If it's a chore, then it's a chore, but you best master that chore. Only got time to grow one tomato plant and then one squash plant and then one pumpkin? Do that, then. The point is this: similar to the humble confidence that comes from feeling safe because you train to survive a fight — knowing that you know how to grow your food, even if you never have to actually live off of it, gives you a sense of wellbeing that empowers you psychologically and metaphysically. As in, your feelings of destiny, free will, universal good. Become kind of a geek about it. Get your soil analyzed. Make your own worm tea. Email experts about strange spots on your Japanese eggplant.

Before you practice that Judgment we were talking about earlier, there's one more thing. Let go of the "body-mind-spirit" trap.

We are body and mind. We are mind and spirit — or soul, or essence, or what-have-you. When you tend to the health of the body, the brain (the hardware) included, you are tending to the health of the mind by tending to the health of the brain. You must also tend to the mind so that the spirit and the soul can be healthy.

Healthy Body = Healthy Brain. Healthy Mind = Healthy Soul.

A mind filled with the Great Ideas, tended with good advice, thrilling mysteries, and the occasional self-help book that just somehow makes sense and helps you deal with grief or nihilism or something much lighter — the mind becomes a fertile place for the soul to grow and to glow.

Where is all that preamble leading?

To the ever-so-simplistic advice: Read.

Read for fun, sure. I love Dune, and The Hobbit, and The Screwtape Letters (that book is so not what C.S. Lewis thought it was, or it is exactly what he wanted it to be — it's just great). But also read The Great Conversation and books for your path.

The Great Conversation will be covered, also at length, later and throughout. But it's those other books — the books for your path — we'll discuss here.
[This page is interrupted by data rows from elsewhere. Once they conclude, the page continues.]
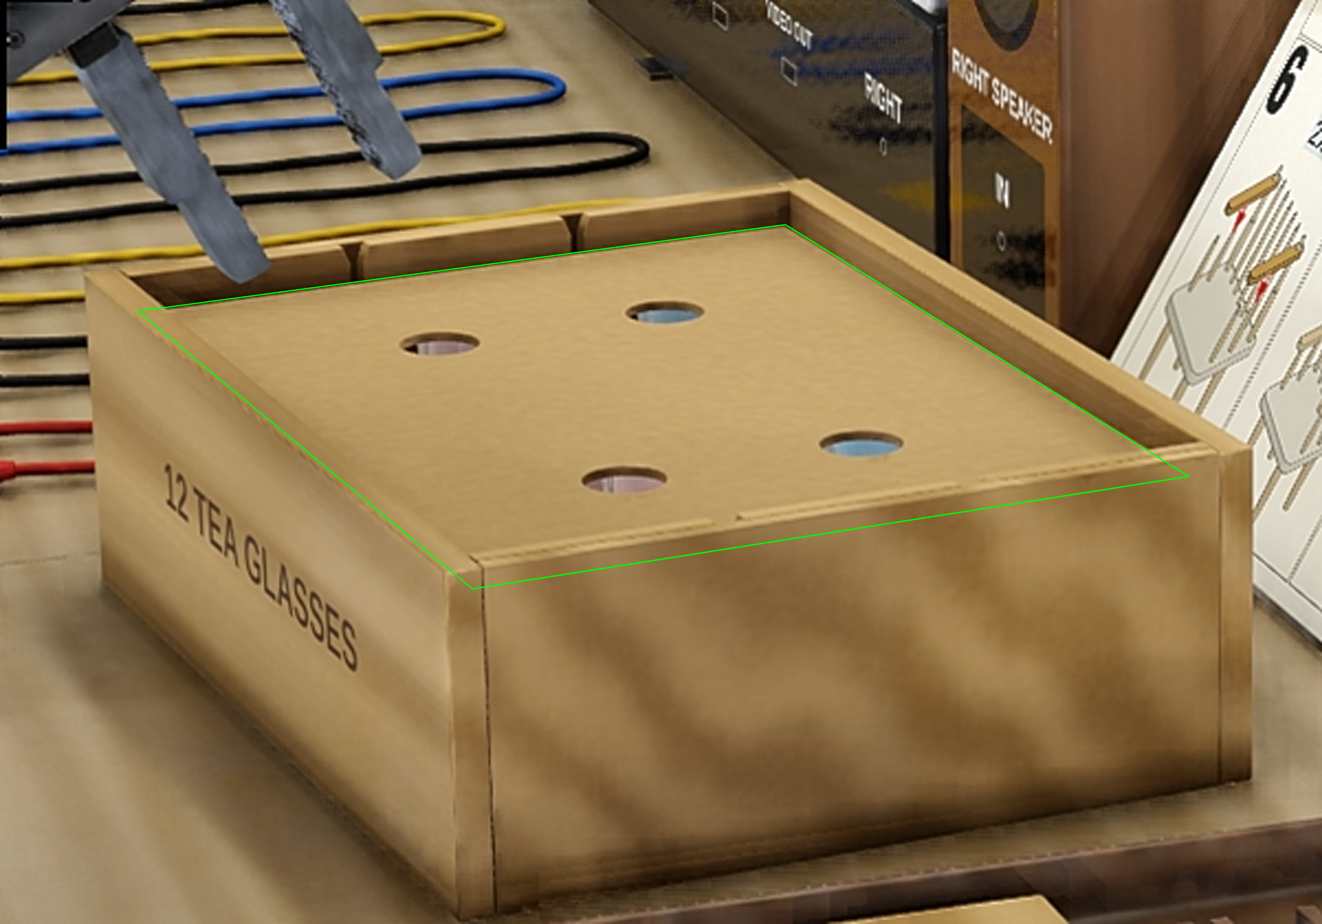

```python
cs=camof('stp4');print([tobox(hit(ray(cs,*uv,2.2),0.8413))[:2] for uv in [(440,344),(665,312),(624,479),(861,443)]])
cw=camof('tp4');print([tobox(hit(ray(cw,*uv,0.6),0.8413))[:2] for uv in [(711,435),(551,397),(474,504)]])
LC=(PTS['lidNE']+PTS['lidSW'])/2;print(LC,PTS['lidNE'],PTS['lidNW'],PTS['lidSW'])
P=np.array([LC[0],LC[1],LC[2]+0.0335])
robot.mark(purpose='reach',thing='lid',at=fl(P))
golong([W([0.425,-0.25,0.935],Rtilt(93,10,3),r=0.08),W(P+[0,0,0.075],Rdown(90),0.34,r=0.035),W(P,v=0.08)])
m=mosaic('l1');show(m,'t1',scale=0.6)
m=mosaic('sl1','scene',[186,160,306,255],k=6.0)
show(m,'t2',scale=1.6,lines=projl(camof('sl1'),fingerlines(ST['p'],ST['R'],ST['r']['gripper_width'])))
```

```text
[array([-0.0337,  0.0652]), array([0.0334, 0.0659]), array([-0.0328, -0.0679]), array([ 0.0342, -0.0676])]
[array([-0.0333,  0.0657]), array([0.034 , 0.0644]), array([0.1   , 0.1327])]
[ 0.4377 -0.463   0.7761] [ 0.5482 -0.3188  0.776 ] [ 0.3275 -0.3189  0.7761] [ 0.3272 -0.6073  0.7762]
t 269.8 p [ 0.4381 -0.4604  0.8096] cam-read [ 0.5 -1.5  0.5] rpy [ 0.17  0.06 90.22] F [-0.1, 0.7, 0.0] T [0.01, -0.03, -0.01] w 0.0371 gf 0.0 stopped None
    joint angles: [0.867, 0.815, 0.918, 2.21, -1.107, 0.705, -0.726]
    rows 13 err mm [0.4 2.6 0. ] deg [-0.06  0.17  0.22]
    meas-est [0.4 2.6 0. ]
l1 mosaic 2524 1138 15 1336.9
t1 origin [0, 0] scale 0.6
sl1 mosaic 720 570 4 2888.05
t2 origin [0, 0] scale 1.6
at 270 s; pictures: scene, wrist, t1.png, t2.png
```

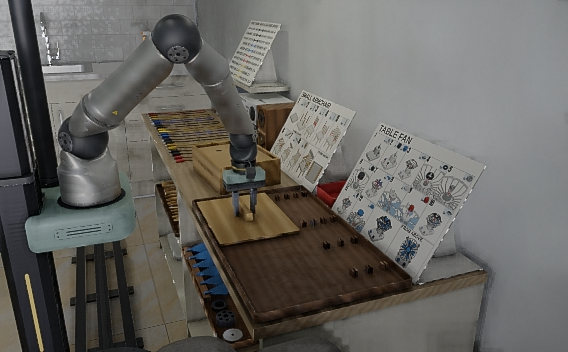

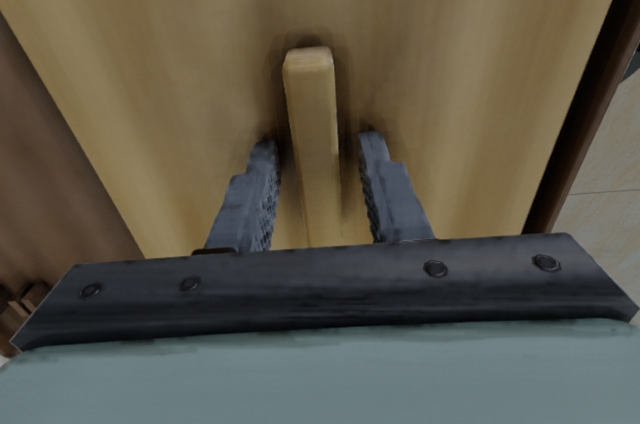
Are you a county clerk? Read a book a year about everything from the history of county clerks in the U.S. to the bylaws of your county. Just something related to your context. Maybe there's not a book a year for that content, but you can extend it to your church, your union chapter, something. I know of an engineer who was always studying old ways of building things and came across an idea to integrate earthworks with permaculture guilds. He attributed his breakthrough to something he'd read in a very old text. We may not all change an industry, but we can change our lives.

Read a book a week when you can. At least a book a month. Don't get locked into a genre. Read autobiographies for sure, and posthumous biographies. Living biographies are usually filled with lies and deceptions.